Move Radio
- Type: Radio network
- Country: Canada
- Headquarters: Toronto, Ontario, Canada

Programming
- Format: Adult contemporary

Ownership
- Owner: Bell Media Radio (Bell Media)

History
- Founded: by Bell Media
- Launch date: December 27, 2020

Links
- Website: iheartradio.ca/move

= Move Radio =

Canadian radio network

Move Radio is a brand of adult contemporary radio stations heard across Canada. The network was launched on December 27, 2020, by Bell Media. The launch of the network involved a re-branding of eleven radio stations across Canada, five in Ontario, four in British Columbia, one in Nova Scotia and one in New Brunswick. The network currently broadcasts on four stations nationwide.

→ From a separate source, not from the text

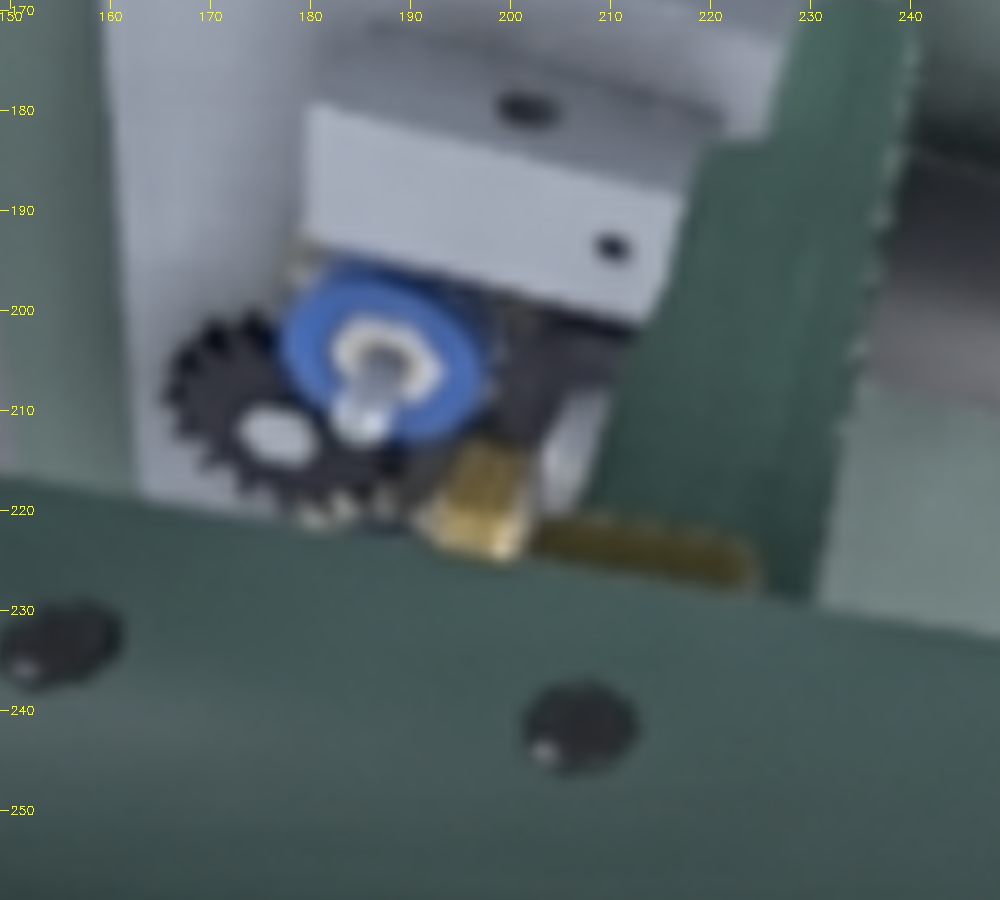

The launch of this network also involved the flipping of CJMG-FM's Top 40/CHR format to AC, as well as the CHR format of CIBX-FM to hot AC. All stations adopted the slogan Today's Best Variety, which is similar to other stations that use AC and hot AC formats, and have since then dropped their former brandings, including two stations with the "EZ Rock" brand.

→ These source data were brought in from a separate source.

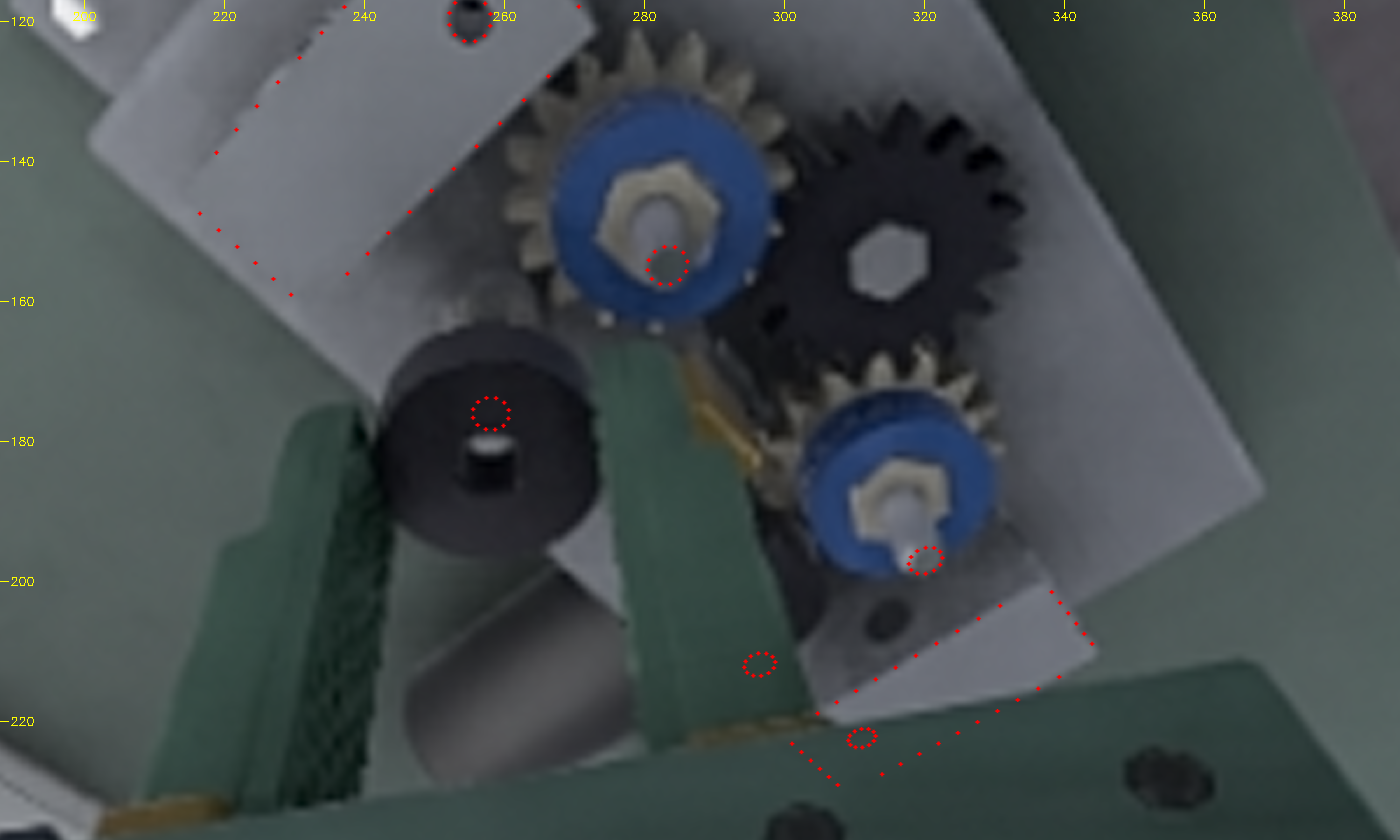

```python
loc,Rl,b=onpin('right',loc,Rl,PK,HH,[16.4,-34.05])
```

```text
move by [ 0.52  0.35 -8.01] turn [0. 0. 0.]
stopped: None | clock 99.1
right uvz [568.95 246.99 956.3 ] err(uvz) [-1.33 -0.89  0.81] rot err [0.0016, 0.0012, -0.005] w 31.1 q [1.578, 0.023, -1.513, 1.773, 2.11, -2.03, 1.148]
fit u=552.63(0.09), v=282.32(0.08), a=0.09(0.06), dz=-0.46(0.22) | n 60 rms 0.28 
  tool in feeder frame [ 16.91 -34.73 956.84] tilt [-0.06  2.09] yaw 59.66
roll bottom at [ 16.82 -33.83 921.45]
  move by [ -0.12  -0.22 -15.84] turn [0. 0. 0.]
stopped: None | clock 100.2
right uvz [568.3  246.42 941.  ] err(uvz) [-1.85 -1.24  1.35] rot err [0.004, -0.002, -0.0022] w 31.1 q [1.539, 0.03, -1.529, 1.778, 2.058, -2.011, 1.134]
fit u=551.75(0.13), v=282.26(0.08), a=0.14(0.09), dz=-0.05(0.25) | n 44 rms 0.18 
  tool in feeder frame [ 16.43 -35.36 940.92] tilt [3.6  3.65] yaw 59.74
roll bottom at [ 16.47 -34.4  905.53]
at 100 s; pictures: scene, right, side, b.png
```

During November and December, "Move" plays all-Christmas music.

==Programming==
From the day of the launch, all stations would run jockless until January 4, 2021, with local staff returning on that day, including each station's local morning show hosts. On weekdays from 9:00 a.m. to 5:00 p.m. beginning on January 4, 2021, all stations would air 60 minutes of commercial-free music every hour. On weekends, these stations would air a variety of local programming, along with the syndicated American Top 40.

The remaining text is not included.